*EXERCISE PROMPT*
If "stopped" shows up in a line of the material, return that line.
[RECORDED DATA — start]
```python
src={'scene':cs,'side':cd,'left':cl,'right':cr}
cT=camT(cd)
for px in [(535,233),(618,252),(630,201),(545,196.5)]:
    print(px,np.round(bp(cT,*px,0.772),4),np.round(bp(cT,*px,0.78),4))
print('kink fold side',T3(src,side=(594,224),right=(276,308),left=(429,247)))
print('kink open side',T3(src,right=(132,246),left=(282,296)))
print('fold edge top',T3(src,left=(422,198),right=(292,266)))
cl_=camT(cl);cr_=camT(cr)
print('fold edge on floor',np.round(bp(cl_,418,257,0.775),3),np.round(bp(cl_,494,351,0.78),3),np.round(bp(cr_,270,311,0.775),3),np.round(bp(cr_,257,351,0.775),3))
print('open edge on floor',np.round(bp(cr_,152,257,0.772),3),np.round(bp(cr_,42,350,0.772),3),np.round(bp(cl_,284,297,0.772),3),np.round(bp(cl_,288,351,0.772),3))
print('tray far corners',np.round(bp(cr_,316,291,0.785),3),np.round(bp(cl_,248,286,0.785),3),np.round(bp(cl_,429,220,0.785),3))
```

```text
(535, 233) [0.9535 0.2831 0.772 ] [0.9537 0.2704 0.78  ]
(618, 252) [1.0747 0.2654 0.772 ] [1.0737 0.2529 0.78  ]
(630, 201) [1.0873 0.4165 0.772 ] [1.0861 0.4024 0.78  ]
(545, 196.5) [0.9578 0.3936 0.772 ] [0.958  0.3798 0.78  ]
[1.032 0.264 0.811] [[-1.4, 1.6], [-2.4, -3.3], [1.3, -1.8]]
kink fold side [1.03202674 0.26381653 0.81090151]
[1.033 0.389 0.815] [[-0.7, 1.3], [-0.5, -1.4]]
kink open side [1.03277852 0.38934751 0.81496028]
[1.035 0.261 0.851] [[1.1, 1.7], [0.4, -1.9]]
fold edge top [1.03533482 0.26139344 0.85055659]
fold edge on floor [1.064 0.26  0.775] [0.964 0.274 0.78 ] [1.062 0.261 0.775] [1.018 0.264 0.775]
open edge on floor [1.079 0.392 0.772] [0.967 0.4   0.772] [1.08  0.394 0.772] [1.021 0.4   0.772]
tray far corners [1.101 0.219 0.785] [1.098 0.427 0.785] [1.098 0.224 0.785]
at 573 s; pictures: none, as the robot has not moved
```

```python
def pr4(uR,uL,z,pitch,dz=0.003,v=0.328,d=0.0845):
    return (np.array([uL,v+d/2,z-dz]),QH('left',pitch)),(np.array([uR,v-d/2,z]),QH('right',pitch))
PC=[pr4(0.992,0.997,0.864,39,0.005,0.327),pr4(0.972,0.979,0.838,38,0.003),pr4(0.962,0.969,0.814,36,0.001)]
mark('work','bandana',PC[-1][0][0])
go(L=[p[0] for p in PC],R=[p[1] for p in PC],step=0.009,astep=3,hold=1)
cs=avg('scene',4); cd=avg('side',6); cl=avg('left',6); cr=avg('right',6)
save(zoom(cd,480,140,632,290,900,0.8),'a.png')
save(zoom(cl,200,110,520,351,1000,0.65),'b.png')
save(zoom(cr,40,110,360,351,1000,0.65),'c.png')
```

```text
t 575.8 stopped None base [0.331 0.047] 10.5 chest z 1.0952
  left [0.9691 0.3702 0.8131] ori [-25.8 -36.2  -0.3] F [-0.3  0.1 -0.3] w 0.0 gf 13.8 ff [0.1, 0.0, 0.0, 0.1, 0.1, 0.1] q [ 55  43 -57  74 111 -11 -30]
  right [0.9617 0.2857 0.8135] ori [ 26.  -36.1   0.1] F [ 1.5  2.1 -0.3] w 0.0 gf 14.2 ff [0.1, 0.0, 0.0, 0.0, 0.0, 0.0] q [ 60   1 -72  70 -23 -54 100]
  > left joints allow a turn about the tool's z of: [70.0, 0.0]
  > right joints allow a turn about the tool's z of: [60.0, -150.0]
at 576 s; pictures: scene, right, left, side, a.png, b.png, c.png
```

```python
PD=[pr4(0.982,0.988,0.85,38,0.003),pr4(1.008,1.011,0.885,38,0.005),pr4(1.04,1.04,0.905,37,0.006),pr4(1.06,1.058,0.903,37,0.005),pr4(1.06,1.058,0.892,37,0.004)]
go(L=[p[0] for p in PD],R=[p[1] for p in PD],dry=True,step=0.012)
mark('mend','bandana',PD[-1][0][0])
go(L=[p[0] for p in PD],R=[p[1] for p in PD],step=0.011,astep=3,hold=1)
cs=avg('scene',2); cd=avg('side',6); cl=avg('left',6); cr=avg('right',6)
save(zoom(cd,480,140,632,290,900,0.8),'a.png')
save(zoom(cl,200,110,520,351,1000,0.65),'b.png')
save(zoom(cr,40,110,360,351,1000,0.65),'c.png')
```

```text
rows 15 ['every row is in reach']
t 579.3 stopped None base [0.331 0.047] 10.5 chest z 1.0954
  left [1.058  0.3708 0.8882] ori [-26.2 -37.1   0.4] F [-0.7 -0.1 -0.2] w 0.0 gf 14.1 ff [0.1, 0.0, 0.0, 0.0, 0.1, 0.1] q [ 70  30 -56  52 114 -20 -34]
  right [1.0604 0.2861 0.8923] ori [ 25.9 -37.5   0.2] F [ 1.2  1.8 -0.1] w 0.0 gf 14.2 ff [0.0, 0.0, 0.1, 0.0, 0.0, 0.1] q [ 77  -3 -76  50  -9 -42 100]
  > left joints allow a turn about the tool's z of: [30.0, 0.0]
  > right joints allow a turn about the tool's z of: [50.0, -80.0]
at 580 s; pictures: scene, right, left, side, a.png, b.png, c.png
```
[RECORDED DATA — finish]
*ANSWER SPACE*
t 575.8 stopped None base [0.331 0.047] 10.5 chest z 1.0952
t 579.3 stopped None base [0.331 0.047] 10.5 chest z 1.0954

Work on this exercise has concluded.